The total afterflame time (total combustion time) is “Σt” (unit: sec), the afterflame time (maximum combustion time) of each sample is “Maxt” (unit: sec), and the number of surface ignitions by drip is “ “Drip” (unit: / 10).

[Fluidity assessment]
The flowability of each polycarbonate resin composition was determined by drying pellets obtained by the above-described production method at 120 ° C. for 5 hours, and then using a Koka type flow tester (manufactured by Shimadzu Corporation) at a temperature of 280 ° C. and a load. Under the condition of 160 kgf / cm ² , the outflow amount “Q value” per unit time was measured and evaluated. The orifice used here has a diameter of 1 mm and a length of 10 mm. The results are shown in Table 2. (Abbreviated as “Q”)
In addition, Q value means that fluidity | liquidity is so high that a value is large, and preferable.

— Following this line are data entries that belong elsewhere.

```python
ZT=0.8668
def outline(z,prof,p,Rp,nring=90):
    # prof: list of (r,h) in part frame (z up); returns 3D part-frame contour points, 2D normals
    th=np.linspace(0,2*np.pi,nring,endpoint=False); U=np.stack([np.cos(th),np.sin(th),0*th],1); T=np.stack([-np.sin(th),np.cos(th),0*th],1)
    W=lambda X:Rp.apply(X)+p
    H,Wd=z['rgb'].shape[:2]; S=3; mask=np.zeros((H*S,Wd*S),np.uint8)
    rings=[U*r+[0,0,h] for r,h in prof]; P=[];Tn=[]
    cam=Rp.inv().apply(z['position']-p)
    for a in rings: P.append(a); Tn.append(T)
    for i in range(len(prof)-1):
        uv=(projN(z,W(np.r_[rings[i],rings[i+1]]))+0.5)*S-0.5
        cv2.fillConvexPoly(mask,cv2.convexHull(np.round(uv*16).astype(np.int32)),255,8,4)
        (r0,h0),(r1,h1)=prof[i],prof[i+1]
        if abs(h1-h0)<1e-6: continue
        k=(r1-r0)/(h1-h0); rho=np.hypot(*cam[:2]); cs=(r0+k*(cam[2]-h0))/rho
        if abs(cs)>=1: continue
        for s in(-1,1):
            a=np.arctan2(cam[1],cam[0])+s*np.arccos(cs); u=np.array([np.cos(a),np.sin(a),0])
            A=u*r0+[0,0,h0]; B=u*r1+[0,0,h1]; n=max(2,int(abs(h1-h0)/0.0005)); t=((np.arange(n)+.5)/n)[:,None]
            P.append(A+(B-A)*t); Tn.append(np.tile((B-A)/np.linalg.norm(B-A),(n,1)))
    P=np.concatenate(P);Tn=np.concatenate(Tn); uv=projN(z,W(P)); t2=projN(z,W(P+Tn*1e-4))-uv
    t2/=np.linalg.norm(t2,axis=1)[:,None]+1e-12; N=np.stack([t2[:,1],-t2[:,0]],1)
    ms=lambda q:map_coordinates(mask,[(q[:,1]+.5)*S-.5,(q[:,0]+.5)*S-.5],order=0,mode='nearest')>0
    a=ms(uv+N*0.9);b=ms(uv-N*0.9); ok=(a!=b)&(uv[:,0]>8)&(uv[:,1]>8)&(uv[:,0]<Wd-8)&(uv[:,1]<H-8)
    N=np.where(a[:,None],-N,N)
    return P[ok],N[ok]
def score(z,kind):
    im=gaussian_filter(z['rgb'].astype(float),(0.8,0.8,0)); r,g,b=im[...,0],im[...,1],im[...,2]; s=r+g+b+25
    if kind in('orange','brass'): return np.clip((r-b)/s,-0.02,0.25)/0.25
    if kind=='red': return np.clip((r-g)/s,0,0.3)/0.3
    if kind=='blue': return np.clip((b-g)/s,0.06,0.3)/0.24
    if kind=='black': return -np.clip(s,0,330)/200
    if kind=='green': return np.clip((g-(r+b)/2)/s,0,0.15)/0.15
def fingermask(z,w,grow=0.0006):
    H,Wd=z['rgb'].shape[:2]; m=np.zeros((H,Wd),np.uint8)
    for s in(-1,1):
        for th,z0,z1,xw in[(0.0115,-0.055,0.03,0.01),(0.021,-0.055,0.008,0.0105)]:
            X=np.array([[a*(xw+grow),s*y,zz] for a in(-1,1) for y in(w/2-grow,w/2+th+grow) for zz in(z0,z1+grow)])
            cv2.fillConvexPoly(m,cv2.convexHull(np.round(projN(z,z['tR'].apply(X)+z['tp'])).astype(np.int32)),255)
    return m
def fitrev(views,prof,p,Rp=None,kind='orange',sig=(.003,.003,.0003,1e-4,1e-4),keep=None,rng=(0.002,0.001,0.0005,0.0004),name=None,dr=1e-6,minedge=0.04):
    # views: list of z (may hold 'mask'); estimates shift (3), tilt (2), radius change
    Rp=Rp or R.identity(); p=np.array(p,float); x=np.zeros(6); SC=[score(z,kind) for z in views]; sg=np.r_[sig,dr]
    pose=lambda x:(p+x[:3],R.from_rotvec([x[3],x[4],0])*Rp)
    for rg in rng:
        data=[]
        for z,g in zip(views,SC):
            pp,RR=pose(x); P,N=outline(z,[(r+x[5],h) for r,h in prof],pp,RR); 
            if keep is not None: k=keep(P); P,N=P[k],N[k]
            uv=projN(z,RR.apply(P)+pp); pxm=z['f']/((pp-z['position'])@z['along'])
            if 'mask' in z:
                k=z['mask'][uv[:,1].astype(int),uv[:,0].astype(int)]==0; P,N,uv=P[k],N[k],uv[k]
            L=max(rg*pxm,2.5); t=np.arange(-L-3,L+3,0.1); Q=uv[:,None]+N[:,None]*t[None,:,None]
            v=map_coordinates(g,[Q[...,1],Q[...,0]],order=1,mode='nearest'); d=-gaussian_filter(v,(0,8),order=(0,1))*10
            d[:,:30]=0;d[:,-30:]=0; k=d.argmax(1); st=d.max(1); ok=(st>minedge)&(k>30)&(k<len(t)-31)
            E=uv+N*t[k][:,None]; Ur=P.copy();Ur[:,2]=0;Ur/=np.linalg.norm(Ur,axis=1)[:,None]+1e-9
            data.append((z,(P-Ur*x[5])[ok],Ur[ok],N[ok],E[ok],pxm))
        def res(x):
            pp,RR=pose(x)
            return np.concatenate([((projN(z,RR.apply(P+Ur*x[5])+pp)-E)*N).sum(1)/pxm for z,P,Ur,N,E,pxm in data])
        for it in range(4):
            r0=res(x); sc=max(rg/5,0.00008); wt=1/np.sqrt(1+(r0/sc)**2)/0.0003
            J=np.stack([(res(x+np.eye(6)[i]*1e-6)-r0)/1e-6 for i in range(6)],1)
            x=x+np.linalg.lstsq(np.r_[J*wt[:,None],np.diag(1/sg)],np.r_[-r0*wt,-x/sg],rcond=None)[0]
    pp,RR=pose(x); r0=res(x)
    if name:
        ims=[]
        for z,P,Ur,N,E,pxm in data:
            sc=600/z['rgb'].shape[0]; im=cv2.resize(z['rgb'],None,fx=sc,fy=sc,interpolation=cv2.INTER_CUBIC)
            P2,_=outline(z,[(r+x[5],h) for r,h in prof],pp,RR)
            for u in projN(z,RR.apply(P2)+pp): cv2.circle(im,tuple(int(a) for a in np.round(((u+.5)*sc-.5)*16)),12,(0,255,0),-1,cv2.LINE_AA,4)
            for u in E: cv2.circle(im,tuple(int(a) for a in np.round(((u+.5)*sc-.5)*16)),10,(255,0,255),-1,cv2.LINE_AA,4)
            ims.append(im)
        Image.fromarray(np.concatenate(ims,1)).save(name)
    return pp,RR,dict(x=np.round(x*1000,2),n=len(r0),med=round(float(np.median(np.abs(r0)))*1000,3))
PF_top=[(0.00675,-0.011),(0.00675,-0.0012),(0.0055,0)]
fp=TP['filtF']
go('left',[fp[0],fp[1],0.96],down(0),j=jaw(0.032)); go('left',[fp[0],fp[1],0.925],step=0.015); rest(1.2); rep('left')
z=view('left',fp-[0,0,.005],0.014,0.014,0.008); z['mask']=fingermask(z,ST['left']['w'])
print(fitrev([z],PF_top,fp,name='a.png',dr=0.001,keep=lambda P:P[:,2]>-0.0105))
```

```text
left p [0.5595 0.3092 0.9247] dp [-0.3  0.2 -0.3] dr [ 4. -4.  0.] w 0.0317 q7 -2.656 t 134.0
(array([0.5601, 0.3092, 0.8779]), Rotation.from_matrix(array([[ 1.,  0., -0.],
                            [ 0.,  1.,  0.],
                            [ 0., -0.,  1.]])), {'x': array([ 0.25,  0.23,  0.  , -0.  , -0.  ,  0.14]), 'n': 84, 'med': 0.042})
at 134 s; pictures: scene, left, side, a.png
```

[Impact resistance evaluation]
After the pellets obtained by the above-described production method were dried at 120 ° C. for 4 hours or longer, a M150AII-SJ type injection molding machine manufactured by Meiki Seisakusho was used, and the cylinder temperature was 280 ° C., the mold temperature was 80 ° C., and the molding cycle was 55 A test piece having a thickness of 3.2 mm in accordance with ASTM D256 was prepared under the conditions of seconds, and a 0.25R notch was cut into the test piece, and the Izod impact strength (unit: J / m) was measured at 23 ° C. It was measured. The results are shown in Table 2. (Abbreviated as “Izod”)

  As can be seen from Table 2, the test pieces of Examples 1 to 3 exhibit high flame retardancy. As can be seen from comparison with Comparative Example 1, this flame retardancy is higher than when only the phosphorus-based flame retardant is contained in the polycarbonate resin composition. Similarly, when Examples 1 to 3 are compared with Comparative Example 1, it can be seen that the flowability is improved without impairing the impact resistance by containing the diaryl ether compound. Moreover, when Examples 1-3 and Comparative Example 2 were compared and the diaryl ether compound was contained only by the predetermined amount, it has confirmed that the outstanding effect which was not in the above was exhibited.

  The present invention can be used in a wide range of industrial fields. For example, electrical and electronic equipment and parts thereof, OA equipment, information terminal equipment, mechanical parts, home appliances, vehicle parts, building members, various containers, and leisure goods. -It is suitable for use in fields such as general merchandise and lighting equipment.

Claims (3)

100 parts by weight of polycarbonate resin;
3 to 15 parts by weight of a phosphorus-based flame retardant,
0.01 to 1 part by weight of a fluoropolymer;
A polycarbonate resin composition comprising 0.1 to 6 parts by weight of a diaryl ether compound represented by the following formula (1).

[In the formula (1), R ^a and R ^b each independently represent an aliphatic hydrocarbon group having 10 to 30 carbon atoms, and Ar each independently represents an aromatic group having 6 to 12 carbon atoms. , M and n represent integers satisfying 0 ≦ m ≦ 7, 0 ≦ n ≦ 7 and 1 ≦ m + n. ] The polycarbonate resin composition according to claim 1, wherein the phosphorus-based flame retardant is a phosphate ester represented by the following formula (2).

[Wherein R 1, R 2, R 3 and R 4 each represent an alkyl group having 1 to 6 carbon atoms or an aryl group having 6 to 20 carbon atoms which may be substituted with an alkyl group, and p, q, r and s is 0 or 1, respectively, m is an integer of 1 to 5, and X represents an arylene group] Furthermore, the impact modifier per 100 parts by weight of polycarbonate resin, Po polycarbonate resin composition according to claim 1 or 2, characterized in that it contains 0.5 to 20 parts by weight.